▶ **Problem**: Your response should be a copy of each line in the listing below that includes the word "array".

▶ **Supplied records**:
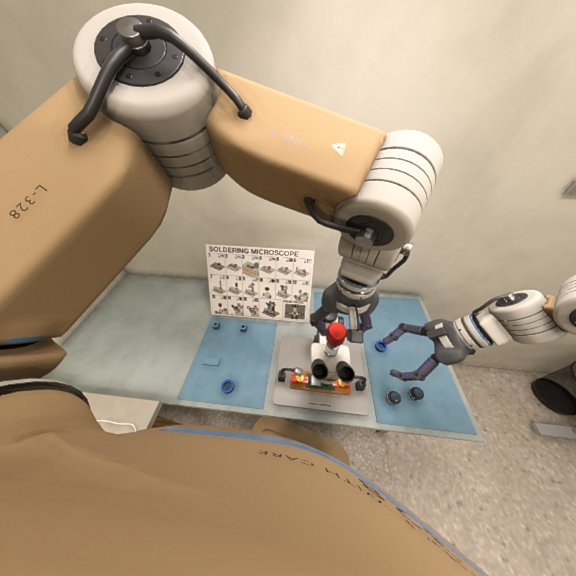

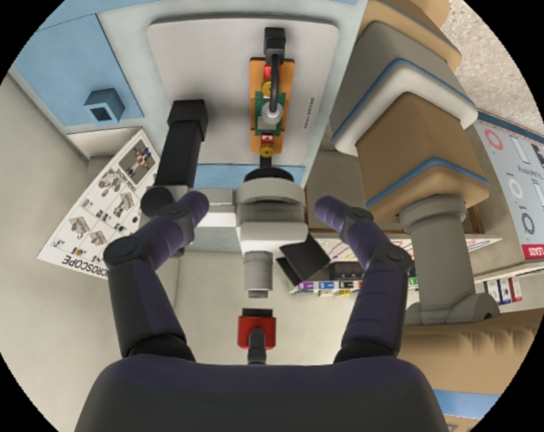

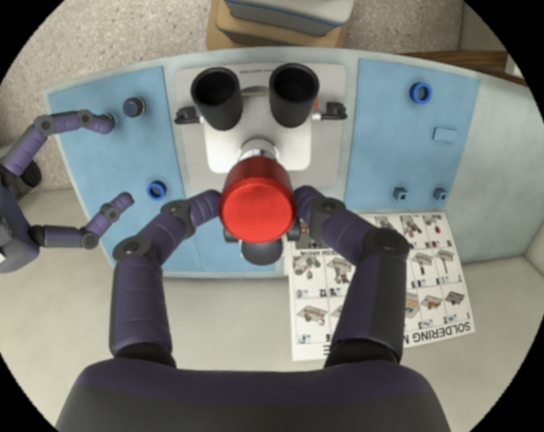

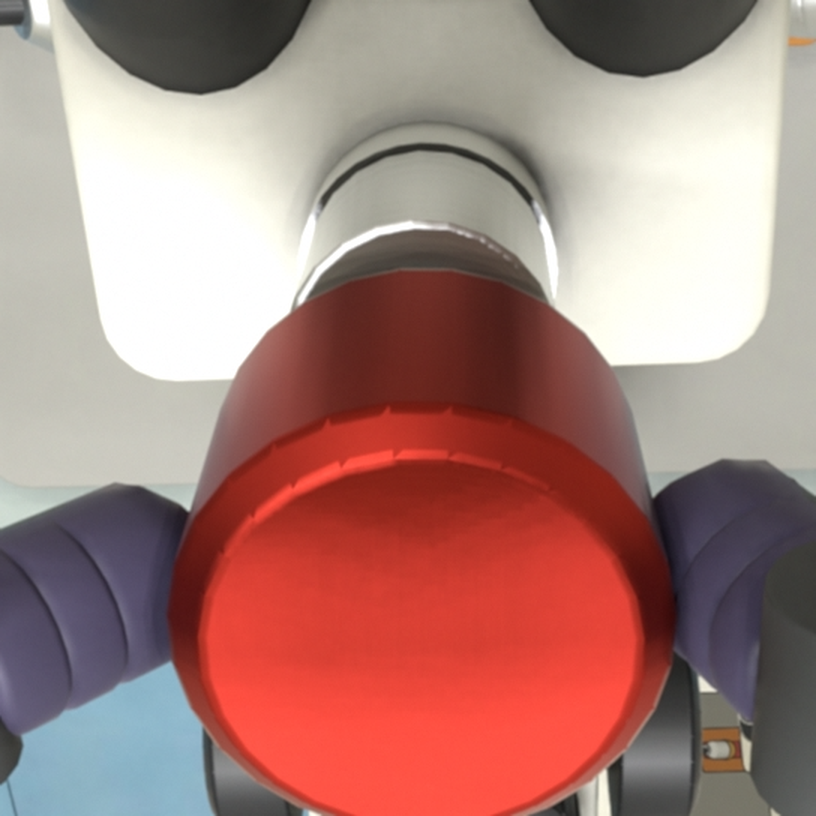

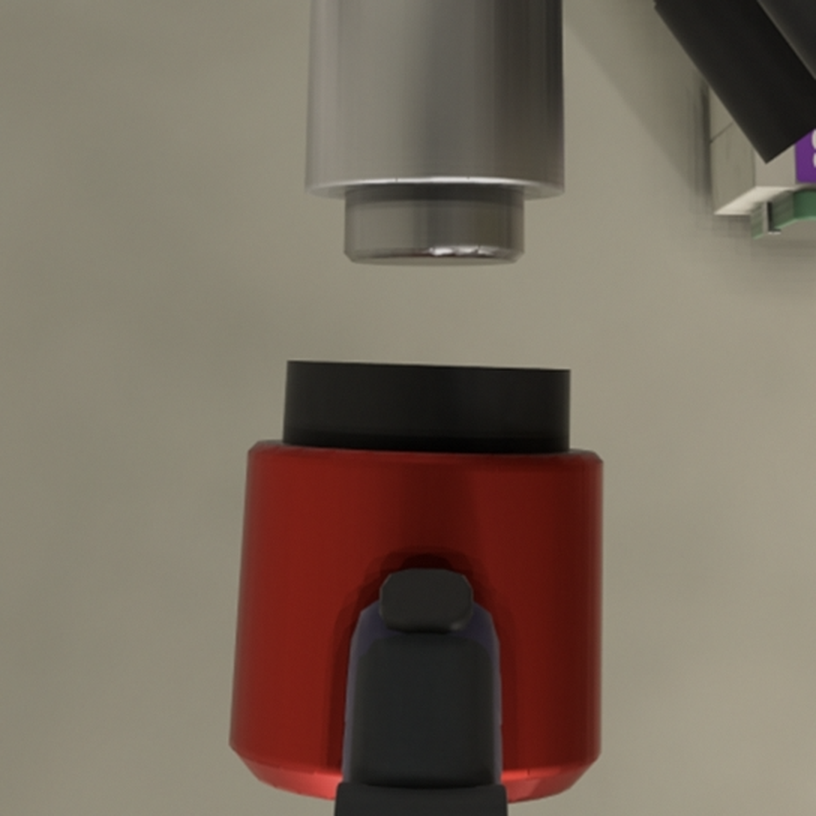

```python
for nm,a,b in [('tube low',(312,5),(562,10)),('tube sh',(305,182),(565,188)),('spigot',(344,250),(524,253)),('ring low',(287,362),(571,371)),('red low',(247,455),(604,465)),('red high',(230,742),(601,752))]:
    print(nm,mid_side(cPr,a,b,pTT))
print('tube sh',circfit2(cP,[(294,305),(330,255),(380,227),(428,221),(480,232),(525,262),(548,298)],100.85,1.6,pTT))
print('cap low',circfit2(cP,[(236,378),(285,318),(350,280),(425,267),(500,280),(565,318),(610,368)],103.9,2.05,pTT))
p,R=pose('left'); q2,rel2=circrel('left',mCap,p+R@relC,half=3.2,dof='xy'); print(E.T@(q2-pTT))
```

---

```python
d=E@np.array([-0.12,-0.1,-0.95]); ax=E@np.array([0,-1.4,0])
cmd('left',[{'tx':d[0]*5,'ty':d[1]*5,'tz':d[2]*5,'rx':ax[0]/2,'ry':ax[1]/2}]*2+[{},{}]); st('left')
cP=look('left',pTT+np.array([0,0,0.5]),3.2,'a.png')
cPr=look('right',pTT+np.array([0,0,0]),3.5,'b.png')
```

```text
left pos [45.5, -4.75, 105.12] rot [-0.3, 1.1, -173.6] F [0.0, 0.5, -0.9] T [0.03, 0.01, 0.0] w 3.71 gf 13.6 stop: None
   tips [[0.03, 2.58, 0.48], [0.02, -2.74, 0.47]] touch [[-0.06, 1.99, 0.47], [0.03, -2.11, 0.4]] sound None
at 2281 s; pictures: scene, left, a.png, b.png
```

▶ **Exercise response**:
d=E@np.array([-0.12,-0.1,-0.95]); ax=E@np.array([0,-1.4,0])
cP=look('left',pTT+np.array([0,0,0.5]),3.2,'a.png')
cPr=look('right',pTT+np.array([0,0,0]),3.5,'b.png')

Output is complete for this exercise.